The scale at which low-carbon electricity will need to be deployed to meet economic growth, electrification, and climate goals in Africa is unprecedented. But the potential land use and freshwater impacts from this massive build-out of energy infrastructure is poorly understood. Rapid clean energy development will require careful planning that accounts for competing land use needs, including for conservation and societal use. Hydropower, in particular, is often promoted as a cost-effective low-carbon energy source. However, hydropower infrastructure can displace communities, destroy habitat, and disrupt river ecosystems. Wind, solar, and battery technologies are potential substitutes, but these technologies have their own land use requirements. How can we balance tradeoffs between energy infrastructure and social and environmental goals?

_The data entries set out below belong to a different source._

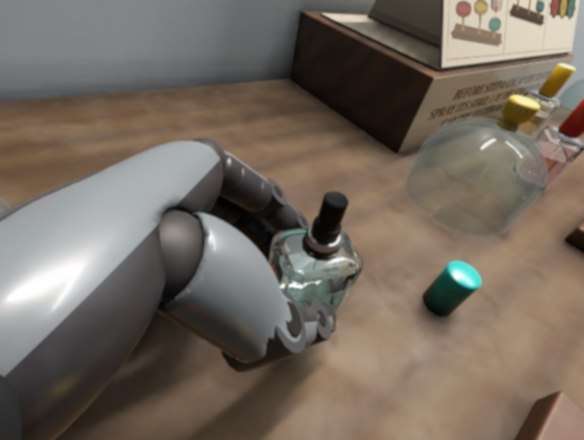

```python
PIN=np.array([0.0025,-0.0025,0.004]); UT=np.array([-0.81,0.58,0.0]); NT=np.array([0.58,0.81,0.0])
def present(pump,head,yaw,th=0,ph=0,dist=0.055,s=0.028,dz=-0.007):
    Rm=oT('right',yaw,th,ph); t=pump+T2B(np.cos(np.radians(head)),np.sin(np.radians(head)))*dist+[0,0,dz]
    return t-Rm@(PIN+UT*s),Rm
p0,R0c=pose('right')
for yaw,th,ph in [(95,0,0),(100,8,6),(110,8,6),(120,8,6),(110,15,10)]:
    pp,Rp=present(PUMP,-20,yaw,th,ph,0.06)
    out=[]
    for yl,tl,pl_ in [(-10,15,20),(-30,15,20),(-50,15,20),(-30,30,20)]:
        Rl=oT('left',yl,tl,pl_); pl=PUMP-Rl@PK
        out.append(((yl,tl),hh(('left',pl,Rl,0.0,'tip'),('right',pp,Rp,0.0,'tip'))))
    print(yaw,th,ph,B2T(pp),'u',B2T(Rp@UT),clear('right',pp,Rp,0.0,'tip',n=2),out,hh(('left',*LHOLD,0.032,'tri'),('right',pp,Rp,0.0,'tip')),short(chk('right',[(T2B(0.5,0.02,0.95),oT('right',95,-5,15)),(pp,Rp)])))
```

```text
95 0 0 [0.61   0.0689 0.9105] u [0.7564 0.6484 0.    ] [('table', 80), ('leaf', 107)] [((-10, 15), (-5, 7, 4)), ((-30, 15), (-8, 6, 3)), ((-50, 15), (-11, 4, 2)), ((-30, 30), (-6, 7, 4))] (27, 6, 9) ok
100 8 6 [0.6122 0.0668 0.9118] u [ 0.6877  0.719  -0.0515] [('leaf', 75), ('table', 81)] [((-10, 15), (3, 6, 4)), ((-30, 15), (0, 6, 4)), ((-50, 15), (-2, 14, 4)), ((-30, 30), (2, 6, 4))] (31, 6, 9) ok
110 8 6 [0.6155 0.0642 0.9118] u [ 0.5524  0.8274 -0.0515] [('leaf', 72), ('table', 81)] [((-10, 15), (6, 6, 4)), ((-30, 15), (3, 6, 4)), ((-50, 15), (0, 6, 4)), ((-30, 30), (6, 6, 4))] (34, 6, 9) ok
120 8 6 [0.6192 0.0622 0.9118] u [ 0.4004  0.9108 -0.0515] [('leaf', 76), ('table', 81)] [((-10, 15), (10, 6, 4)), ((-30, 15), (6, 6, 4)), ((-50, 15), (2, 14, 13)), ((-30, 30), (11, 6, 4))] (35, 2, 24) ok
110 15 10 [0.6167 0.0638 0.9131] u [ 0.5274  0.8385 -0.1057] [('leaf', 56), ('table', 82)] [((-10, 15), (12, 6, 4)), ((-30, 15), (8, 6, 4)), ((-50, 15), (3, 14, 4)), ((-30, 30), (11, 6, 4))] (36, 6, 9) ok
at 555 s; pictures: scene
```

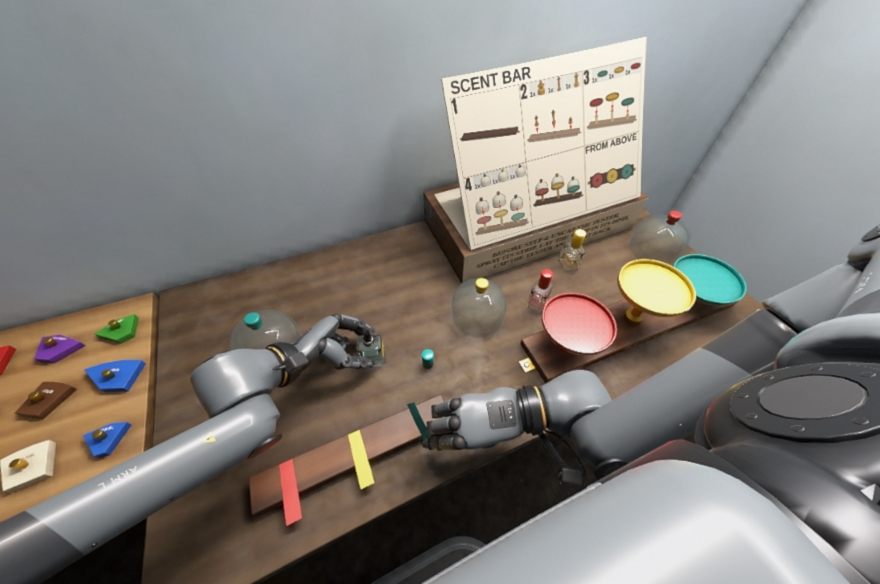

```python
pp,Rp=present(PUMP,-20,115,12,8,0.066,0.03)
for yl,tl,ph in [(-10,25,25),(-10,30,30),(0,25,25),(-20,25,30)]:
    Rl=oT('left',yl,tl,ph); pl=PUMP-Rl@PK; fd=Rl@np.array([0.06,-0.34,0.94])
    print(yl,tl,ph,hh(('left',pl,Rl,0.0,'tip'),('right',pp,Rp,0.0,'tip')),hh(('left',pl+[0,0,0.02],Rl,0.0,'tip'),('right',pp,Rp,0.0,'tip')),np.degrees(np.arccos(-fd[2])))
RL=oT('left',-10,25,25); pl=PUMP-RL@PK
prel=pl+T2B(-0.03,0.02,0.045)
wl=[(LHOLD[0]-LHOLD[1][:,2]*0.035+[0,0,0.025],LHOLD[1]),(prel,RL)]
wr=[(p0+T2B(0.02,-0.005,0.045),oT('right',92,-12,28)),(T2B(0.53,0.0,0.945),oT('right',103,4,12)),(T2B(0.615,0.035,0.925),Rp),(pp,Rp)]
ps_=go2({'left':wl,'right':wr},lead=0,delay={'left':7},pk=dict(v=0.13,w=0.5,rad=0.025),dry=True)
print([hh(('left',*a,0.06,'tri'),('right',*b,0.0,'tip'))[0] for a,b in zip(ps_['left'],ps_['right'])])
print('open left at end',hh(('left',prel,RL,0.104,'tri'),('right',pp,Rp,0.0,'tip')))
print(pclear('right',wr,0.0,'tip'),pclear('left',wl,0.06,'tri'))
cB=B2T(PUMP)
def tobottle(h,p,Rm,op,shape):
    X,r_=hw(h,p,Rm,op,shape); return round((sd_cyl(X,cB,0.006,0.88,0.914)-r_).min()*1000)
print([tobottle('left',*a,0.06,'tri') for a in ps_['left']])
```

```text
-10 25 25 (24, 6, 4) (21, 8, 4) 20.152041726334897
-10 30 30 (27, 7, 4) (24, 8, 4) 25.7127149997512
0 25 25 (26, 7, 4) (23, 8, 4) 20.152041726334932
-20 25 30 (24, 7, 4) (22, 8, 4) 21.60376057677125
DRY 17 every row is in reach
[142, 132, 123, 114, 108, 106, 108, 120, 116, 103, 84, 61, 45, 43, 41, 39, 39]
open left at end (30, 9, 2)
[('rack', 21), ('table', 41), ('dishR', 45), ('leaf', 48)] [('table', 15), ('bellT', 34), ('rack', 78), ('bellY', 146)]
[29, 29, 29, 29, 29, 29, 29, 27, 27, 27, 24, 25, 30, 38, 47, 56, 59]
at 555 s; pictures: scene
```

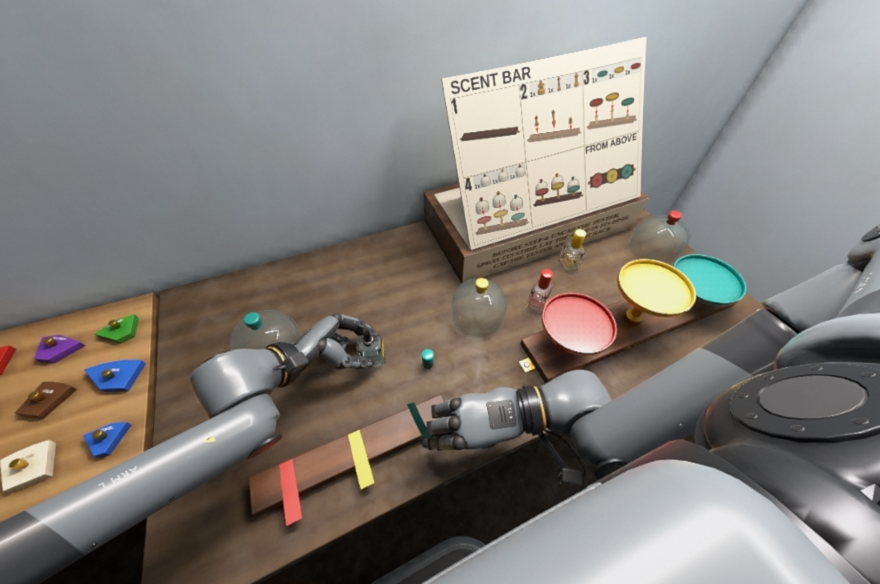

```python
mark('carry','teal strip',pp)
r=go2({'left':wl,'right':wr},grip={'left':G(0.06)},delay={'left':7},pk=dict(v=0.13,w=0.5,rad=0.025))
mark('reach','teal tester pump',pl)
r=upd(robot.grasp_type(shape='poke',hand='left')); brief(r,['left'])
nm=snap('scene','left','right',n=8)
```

Key Findings and Proposed Solutions

  • Without socio-environmental protections or a climate goal, wind and solar account for half the new cost-optimal generation capacity and total energy generation needed to meet electricity demand in Southern Africa in 2040.

  • About 40% of planned or proposed hydropower capacity has significant social and/or environmental impacts, such as altering free-flowing rivers in sensitive habitats or displacing communities. Without siting protections, more than 150,000 people could be displaced by hydropower.

  • Increasing wind (+7.5%), solar (+29%), and battery capacity (+23%), while reducing hydropower capacity (−31%), can meet forecasted energy demand and a 50% reduction in carbon emissions in 2040 compared to 2020, while protecting socially and environmentally important areas in Southern Africa.

  • Achieving an environmentally sustainable, more socially equitable, and low-carbon electricity system for Southern Africa is slightly more expensive compared to unrestricted, higher-impact development—3.8% more for all socio-environmental protections and 6.8% more for all socio-environmental protections with a low-carbon target.